Этим ключом офицеры открыли двери в доме № 14 по Новоградской улице. На широкой турецкой тахте, плоско вытянувшись, лежала Висновская, в складках ее пеньюара алели раздавленные вишни, между ног были брошены две визитные карточки Бартенева. На одной из них рукою убитой написано по-польски: «Этот человек поступит справедливо, убивая меня… Жаль мне жизни и театра. Не играть мне больше любовью!» Много позже польский актер Людовик Сольский писал в мемуарах: «Все обаяние ее большого искусства одним выстрелом уничтожил гусарский корнет Бартенев. Почему она дала себя увлечь психопату? Разве у нее мало было поклонников?..»
Офицеры, подавленные, вернулись в казармы. Об увиденном доложили командиру полка. Бартенев подтвердил:
– Маня просила убить ее – я убил!
Командир Гродненского полка остался наедине с корнетом. Подумал. Затем, как бы нечаянно, выложил на стол револьвер:
– Осторожнее: он заряжен…
Сказал и вышел. Минут пятнадцать генерал терпеливо ожидал выстрела, который бы снял позорное пятно с полка. Но выстрела не последовало. Тогда он вернулся в кабинет и решительно убрал со стола револьвер.
– В таком случае вы арестованы…
На суде свидетель, актер Александр Мышуга в знак протеста отказался говорить по-русски, хотя, сам русин, владел языком достаточно хорошо. Напрасно он бравировал! Коллеги Висновской по сцене, все поляки, нисколько не желая выгораживать Бартенева, признались, что Висновская не раз предлагала им совместно принять яд, обещая блаженство любви в последние минуты жизни. Свидетели говорили, что игру на сцене Висновская продлевала и в жизни. Она играла до тех пор, пока не встретила гусара, который, не разгадав тонкостей ее натуры, буквально исполнил то, о чем она просила…
«Да, виновен!» – было определение суда.
Бартенев получил восемь лет каторжных работ, позже решением кассационного суда его разжаловали в рядовые и он даже бывал в Варшаве, где его не раз видели на могиле Висновской. Гусарского корнета защищал на суде Ф. Н. Плевако:
– Процесс был незначительным для меня, – говорил он.
«Московский златоуст» Федор Никифорович Плевако, или, как он себя называл, Плевако… А судьба ведь непростая! Его отец, польский революционер, был сослан в Сибирь, там он встретил калмычку, которая и родила ему сына. Ссыльные поляки стали учителями маленького Феди; потом семья перебралась в Москву, где отец умер, а безграмотная мать пыталась пристроить сыночка в Коммерческое училище. Но мальчик был шумлив, непоседлив, да еще незаконнорожденный – пришлось забрать его домой и как следует высечь. С гимназией тоже не повезло: в пятом классе Федя совершил побег из карцера.

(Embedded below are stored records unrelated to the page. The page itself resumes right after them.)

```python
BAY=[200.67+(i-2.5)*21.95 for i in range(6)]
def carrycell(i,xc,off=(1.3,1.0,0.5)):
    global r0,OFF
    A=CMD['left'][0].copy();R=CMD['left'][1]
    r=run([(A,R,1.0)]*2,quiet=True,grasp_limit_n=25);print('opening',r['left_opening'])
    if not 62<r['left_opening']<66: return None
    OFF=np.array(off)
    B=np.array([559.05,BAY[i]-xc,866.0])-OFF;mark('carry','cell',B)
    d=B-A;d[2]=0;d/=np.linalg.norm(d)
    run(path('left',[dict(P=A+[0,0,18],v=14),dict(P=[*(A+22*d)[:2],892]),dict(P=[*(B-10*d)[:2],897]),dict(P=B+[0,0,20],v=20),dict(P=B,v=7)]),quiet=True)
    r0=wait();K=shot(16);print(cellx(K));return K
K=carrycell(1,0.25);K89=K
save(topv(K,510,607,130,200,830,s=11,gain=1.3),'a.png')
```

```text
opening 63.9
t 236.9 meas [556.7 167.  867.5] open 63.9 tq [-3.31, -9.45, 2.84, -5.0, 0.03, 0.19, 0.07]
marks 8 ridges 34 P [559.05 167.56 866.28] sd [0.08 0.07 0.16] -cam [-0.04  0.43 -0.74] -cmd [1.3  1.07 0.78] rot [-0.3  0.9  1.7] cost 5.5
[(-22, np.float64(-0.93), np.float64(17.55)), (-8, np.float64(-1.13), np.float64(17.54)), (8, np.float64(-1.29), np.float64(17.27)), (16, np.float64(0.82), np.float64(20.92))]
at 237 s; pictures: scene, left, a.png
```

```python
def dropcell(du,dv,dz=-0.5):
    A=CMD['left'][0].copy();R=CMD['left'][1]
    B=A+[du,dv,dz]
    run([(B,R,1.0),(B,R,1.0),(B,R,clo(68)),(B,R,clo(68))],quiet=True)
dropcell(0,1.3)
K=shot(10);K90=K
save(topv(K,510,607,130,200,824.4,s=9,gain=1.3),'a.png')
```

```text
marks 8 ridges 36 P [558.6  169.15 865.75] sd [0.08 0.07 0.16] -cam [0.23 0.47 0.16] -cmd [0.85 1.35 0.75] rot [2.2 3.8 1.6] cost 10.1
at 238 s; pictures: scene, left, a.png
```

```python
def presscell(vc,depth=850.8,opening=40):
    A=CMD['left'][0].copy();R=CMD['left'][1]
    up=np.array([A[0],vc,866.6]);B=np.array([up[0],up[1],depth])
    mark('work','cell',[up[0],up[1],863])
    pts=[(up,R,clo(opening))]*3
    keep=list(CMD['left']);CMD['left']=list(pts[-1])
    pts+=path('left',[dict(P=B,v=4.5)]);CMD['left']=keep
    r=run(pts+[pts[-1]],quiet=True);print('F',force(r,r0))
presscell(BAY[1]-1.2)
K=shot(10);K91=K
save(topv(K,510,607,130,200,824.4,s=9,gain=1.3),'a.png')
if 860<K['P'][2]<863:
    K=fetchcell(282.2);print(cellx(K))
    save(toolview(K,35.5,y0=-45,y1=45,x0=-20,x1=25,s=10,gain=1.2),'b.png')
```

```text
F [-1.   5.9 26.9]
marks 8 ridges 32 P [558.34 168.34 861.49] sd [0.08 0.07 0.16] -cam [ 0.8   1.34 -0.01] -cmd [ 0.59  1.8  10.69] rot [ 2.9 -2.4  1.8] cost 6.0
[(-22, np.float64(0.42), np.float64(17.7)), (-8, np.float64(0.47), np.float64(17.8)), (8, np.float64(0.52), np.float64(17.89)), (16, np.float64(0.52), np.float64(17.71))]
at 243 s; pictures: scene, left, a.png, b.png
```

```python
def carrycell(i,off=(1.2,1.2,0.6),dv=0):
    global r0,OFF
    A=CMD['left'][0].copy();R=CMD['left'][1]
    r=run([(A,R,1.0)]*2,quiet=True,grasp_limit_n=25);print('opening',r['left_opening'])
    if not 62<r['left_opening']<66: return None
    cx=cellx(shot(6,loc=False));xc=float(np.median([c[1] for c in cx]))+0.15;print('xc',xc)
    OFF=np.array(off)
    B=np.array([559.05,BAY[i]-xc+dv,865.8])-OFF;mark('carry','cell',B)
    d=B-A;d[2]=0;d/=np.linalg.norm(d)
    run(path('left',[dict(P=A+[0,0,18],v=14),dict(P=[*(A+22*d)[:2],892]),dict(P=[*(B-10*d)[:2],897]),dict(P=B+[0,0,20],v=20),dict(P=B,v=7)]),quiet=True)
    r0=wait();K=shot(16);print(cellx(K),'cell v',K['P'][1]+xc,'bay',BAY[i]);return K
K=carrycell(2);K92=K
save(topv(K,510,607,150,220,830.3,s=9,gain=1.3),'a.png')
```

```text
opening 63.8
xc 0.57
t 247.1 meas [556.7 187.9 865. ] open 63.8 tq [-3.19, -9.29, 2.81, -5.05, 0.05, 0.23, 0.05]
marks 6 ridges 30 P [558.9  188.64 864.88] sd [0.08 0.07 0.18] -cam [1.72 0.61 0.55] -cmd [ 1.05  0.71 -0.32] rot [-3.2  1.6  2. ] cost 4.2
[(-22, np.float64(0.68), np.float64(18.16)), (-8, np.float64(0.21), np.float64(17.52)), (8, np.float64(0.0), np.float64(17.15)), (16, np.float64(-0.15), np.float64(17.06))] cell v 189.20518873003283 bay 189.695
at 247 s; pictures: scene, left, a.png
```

– В гимназию больше не пойду, – заявил он матери.
В бедности, близкой к нищенству, он самоучкой подготовил себя для университета, куда и поступил на юридический факультет. Наверное, в юном студенте со скуластым лицом было нечто привлекательное, ибо Плевако всегда был окружен товарищами, такими же, как и он, бедолагами, – вместе они грелись в храмах, отстаивая службы, гурьбой ходили по кладбищам Москвы, чтобы, проводив незнакомого покойника, насытиться кутьей на поминках… А что делать? Голод не тетка!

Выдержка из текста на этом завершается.